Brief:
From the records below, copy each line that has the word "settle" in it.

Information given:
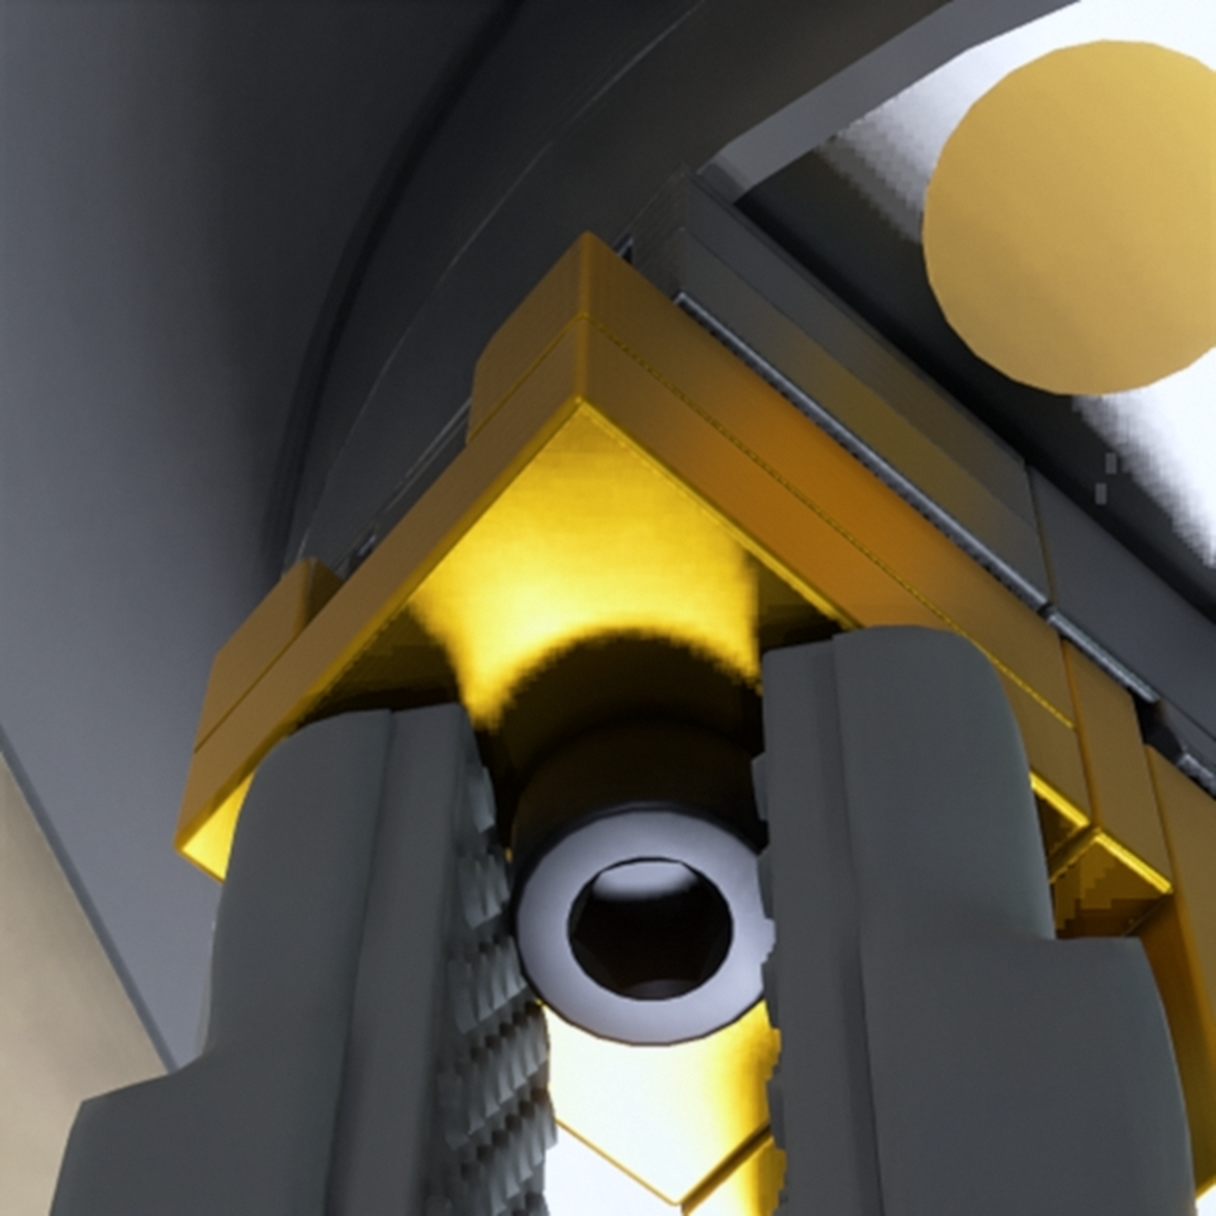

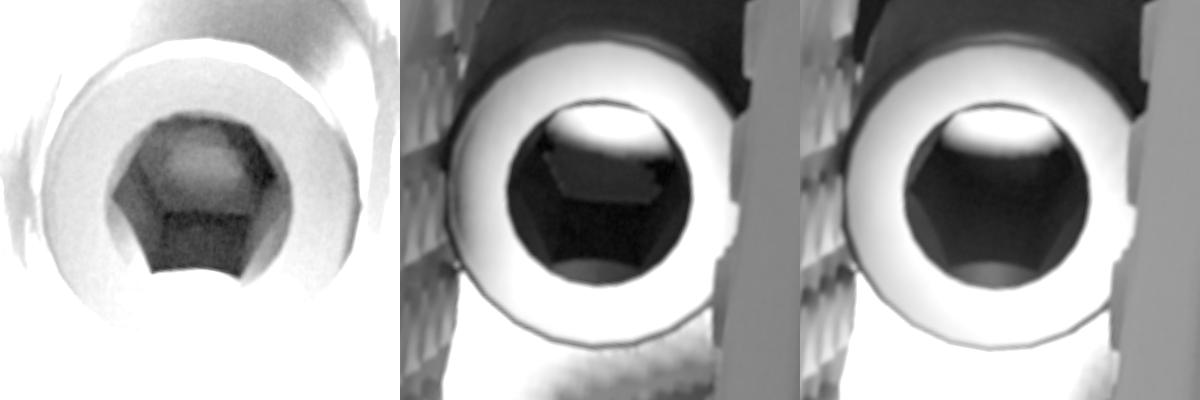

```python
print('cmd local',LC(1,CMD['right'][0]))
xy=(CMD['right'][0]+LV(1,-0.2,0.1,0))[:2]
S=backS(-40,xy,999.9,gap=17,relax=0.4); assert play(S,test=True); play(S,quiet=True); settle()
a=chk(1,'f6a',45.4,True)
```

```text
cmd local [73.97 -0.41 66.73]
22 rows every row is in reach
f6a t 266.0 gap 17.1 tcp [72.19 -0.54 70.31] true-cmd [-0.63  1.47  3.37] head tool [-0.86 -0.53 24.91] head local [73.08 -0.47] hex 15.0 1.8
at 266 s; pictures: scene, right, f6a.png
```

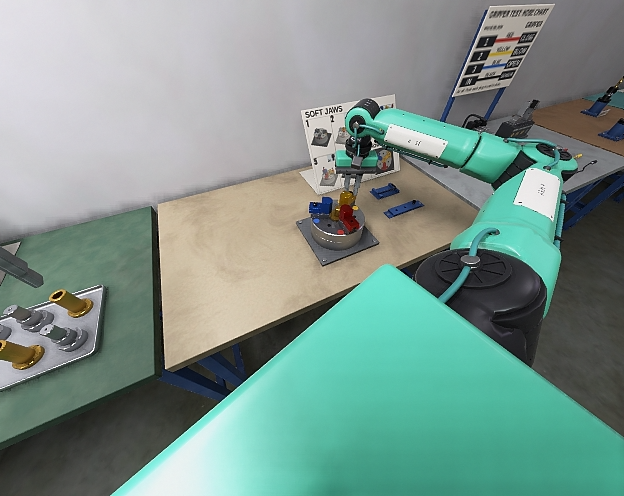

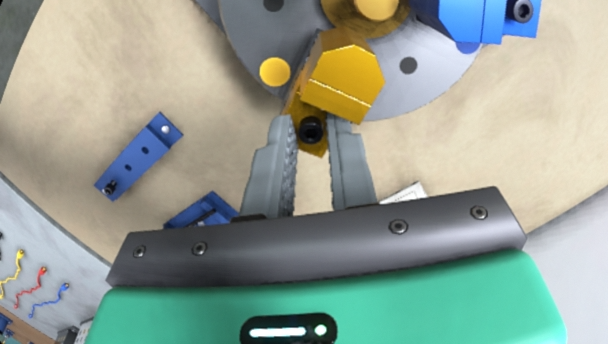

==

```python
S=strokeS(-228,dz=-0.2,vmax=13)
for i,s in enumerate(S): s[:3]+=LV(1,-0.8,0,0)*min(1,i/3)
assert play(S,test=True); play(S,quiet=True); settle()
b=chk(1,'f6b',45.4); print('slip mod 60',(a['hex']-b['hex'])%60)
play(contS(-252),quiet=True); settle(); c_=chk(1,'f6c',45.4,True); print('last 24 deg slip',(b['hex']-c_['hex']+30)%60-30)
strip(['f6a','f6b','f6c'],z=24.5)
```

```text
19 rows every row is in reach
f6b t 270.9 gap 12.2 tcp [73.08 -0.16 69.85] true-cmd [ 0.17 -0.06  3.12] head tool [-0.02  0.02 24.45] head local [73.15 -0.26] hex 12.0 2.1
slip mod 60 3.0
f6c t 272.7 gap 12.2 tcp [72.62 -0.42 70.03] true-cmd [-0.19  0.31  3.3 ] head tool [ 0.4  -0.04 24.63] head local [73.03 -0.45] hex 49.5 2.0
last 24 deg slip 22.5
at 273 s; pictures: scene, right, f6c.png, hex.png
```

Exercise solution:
S=backS(-40,xy,999.9,gap=17,relax=0.4); assert play(S,test=True); play(S,quiet=True); settle()
assert play(S,test=True); play(S,quiet=True); settle()
play(contS(-252),quiet=True); settle(); c_=chk(1,'f6c',45.4,True); print('last 24 deg slip',(b['hex']-c_['hex']+30)%60-30)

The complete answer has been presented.